By Christopher Plummer
January 5, 2009

All metals prices are near their trough points and will probably not bounce back for a couple of quarters going forward. So for all of these metals, that’s a common theme. Markets will bottom out in the first quarter of 2009 and both the pricing and demand will be relatively slow in recovering throughout the year.

2009 Metals Forecast

Look for 2009 to be a bottoming-out year for the consumer-related metals—copper, aluminum, stainless steel, and carbon steel.

Obviously, right now we are in the midst of a major crisis, not only in the economy but in the steel industry as well. And that involves a very sharp downturn in steel demand that has resulted in a significant pickup in inventory throughout the system at the world export level and at the steel producer, service center, and end-user level—and therefore, declining prices.

By Markets

Three markets account for almost 80 percent of all steel demand in North America—construction at about 40 percent, and automotive and industrial equipment each at about 20 percent of demand.

Construction.
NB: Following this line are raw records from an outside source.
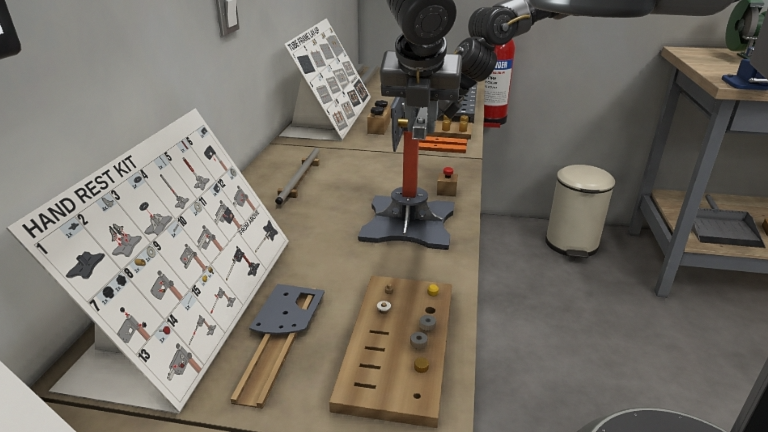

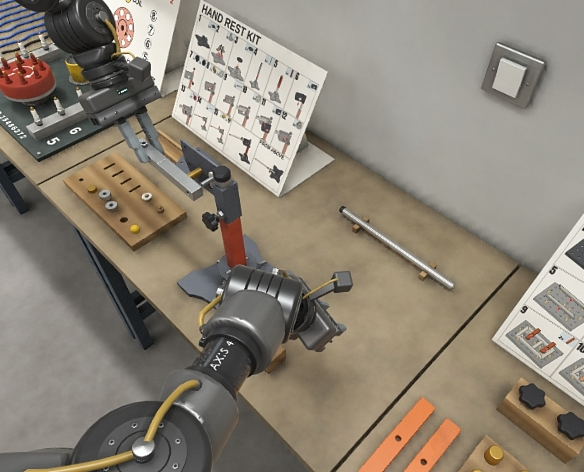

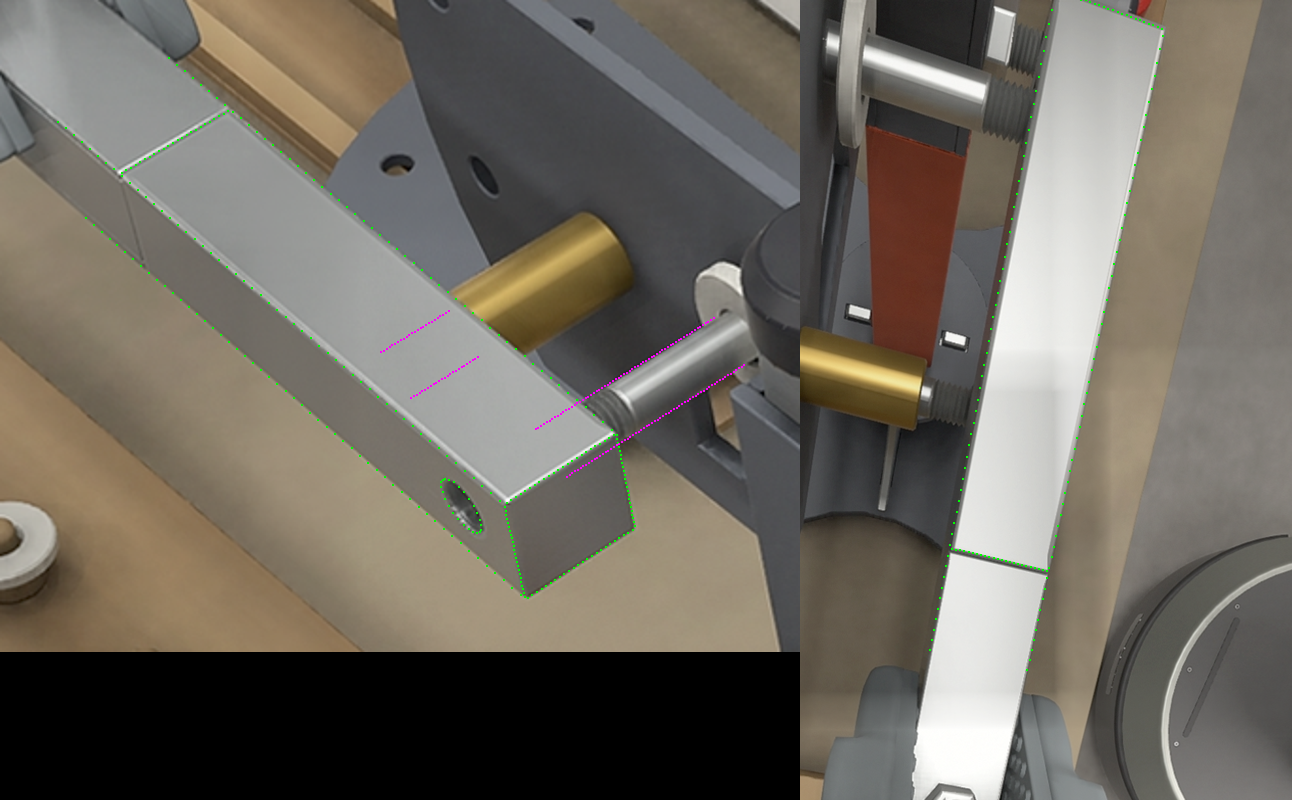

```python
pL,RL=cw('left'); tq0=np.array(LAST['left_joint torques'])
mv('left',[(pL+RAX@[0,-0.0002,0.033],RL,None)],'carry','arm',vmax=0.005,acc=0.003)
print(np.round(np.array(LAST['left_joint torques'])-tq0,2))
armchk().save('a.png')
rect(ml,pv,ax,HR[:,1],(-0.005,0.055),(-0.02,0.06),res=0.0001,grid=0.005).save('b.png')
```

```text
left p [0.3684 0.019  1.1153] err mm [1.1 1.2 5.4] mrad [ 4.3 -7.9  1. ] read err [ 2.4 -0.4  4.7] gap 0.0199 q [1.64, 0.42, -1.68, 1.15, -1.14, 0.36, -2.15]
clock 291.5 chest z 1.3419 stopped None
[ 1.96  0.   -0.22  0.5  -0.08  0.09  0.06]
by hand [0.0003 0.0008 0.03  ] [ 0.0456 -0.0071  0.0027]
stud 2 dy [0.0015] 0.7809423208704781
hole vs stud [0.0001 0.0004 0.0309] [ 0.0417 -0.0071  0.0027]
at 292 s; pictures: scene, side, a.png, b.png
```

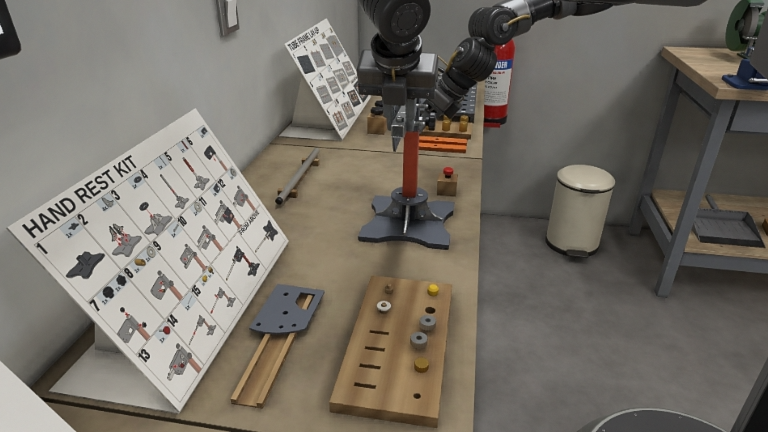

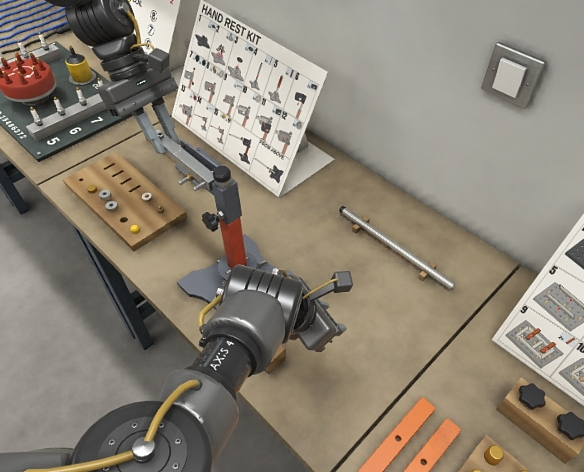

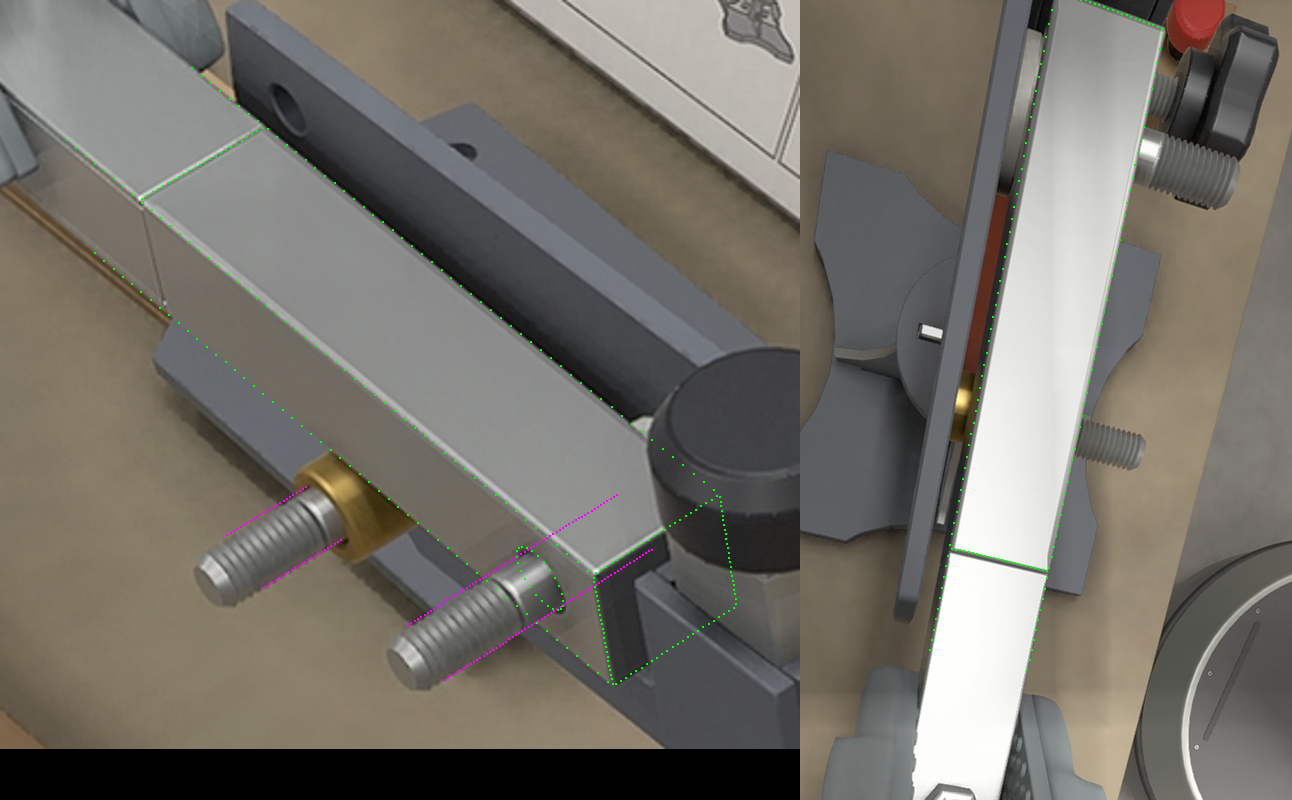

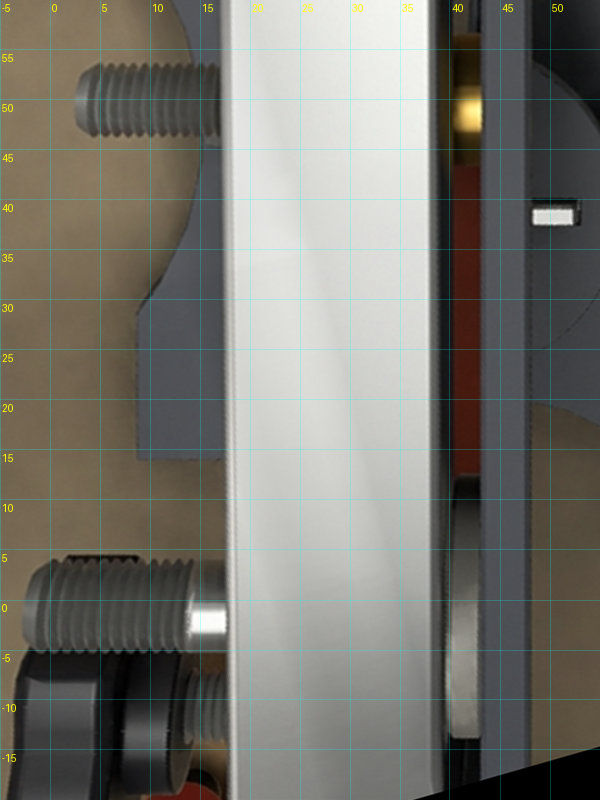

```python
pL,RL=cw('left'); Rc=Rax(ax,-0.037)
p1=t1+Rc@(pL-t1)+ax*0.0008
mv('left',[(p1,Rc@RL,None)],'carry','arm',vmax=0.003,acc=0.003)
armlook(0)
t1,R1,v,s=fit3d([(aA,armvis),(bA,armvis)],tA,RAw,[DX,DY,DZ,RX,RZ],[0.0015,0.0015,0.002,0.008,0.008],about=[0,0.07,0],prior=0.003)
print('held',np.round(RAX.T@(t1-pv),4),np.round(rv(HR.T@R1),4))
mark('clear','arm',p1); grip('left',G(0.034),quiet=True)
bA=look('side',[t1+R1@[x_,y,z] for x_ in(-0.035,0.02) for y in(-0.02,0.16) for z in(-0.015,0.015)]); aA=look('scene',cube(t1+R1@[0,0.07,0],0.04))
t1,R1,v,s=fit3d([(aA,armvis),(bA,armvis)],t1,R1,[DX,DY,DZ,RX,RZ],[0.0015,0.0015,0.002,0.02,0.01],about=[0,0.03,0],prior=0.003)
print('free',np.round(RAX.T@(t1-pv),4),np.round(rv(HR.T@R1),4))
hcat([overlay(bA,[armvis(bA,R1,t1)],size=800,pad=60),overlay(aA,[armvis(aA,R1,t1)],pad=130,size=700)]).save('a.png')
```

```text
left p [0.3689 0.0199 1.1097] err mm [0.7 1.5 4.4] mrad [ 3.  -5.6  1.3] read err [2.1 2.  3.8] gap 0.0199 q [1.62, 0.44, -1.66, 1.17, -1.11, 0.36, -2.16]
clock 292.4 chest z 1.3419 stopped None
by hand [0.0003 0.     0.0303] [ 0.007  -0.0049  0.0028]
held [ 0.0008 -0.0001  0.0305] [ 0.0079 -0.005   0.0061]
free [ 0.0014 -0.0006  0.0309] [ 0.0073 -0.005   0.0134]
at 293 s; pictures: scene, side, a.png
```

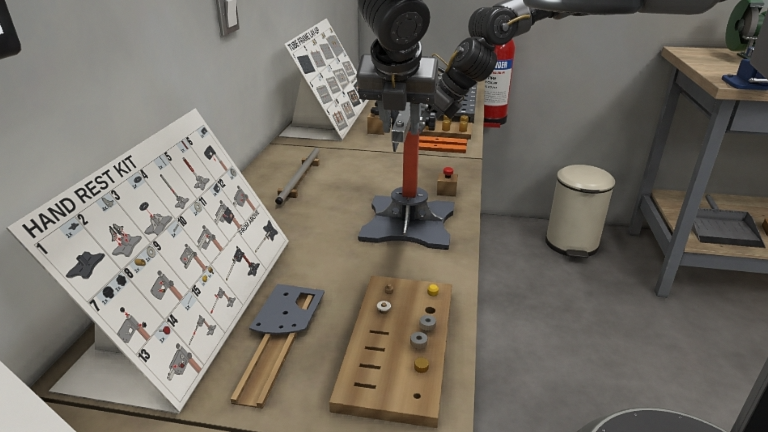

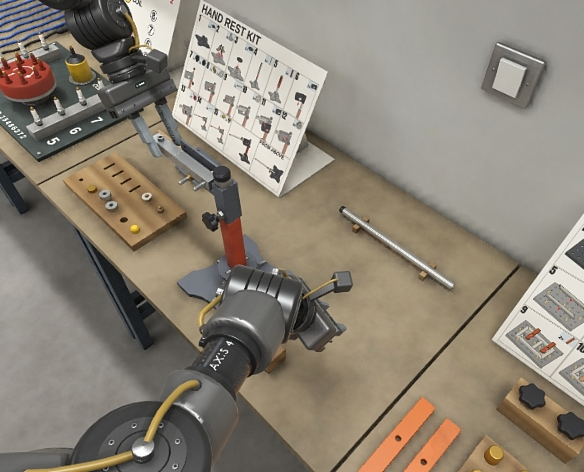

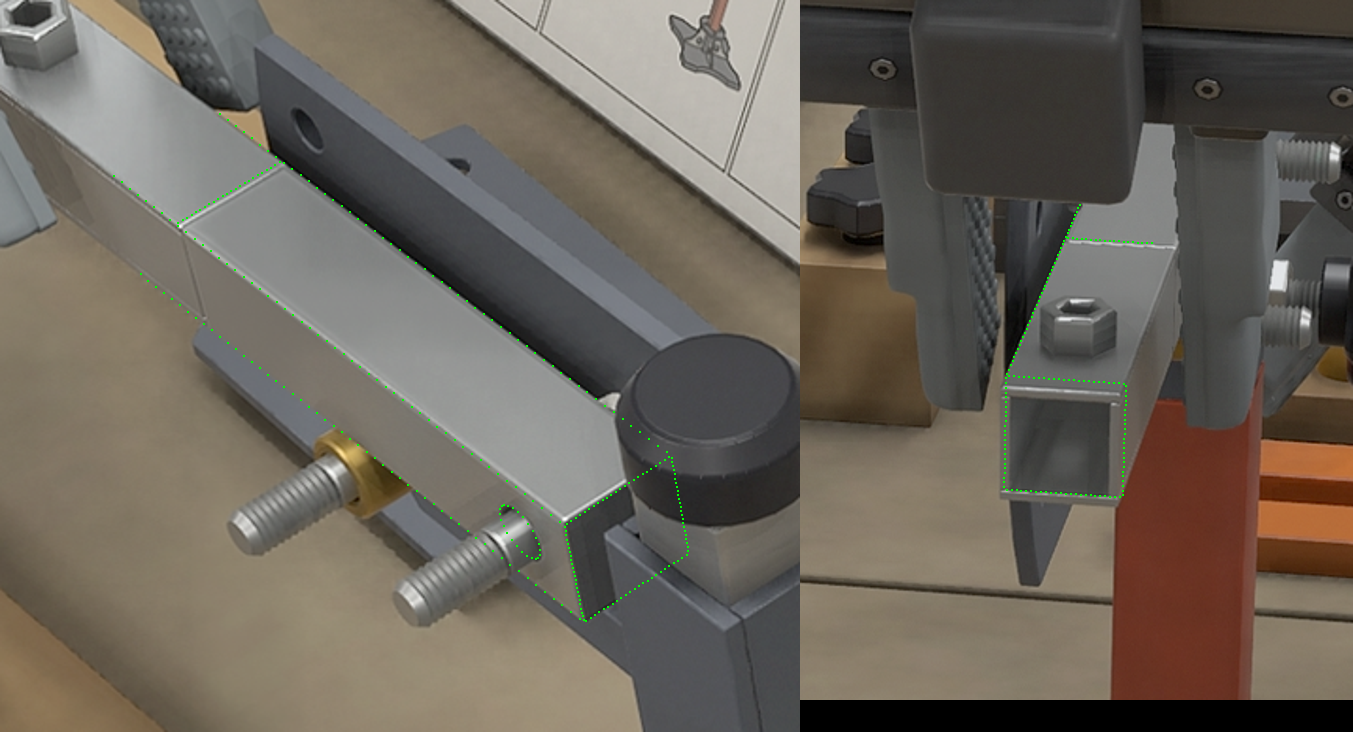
First, construction, the largest, is composed of housing at 10 percent of that pie, nonresidential at 60 percent,and public works at 30 percent.

By itself the residential subsector of the construction sector represents a very small part of overall steel demand, but it does have a significant impact, ultimately, on nonresidential and public works construction markets, as well as other related sectors, like appliance and office furniture.

Most who are tracking the housing markets are calling for a bottoming out and a slow recovery to commence mid-2009.

The nonresidential construction segment, which is the largest single market for steel, currently even slightly larger than automotive, is starting to taper off significantly and is projected to head into a recession into 2009. That market had been exceptionally strong, growing at 11 percent to 12 percent in 2006 and 2007. It is still about half that growth rate at 5 percent to 6 percent for 2008.

The public works construction subsector tends to be one of the last to go into recession, just because of the nature of the long planning, lead-times, and construction times. It's also among the very last to recover.

So those two subsectors of construction—nonresidential and public works—are going to be a drag on steel demand for the next couple of years.

Automotive. Total NAFTA automotive production, about 20 percent of steel demand, was down 13 percent through September. Total NAFTA light trucks declined by 21 percent, and passenger cars declined by 2 percent. Light trucks use anywhere from 50 percent to 100 percent more steel per vehicle than a passenger car.

A sizable decline in total output is magnified by the simultaneous shift away from the larger vehicles.

However, the severity of what's going on right now—the shift away from heavy trucks and the decline in passenger vehicles—is not sustainable.

We expect auto production next year to bottom out at some point and end up being slightly higher in 2009 than in 2008.

Industrial Equipment. Last among the big markets is the industrial equipment category—railcars, ships, off-highway vehicles, and stationary machinery. Altogether it accounts for about 20 percent of steel demand. Up until about September, it has been driven very strongly and positively by export activity, especially by makers like CAT and John Deere, and going into Europe, China, India, and other parts of the world. That export market has now started to dry up significantly.

Market Recovery. Historically the markets that hit bottom first and start recovering first are those in the consumer sectors—housing, appliance, and automotive. They will hit bottom sometime in the second or third quarter of next year, possibly earlier, and then slowly commence sometime in 2009, in the first and second quadrants of the recovery cycle. The industrial capital equipment market will follow that, sort of mid-cycle in the third quadrant; and then the nonresidential construction will come in last.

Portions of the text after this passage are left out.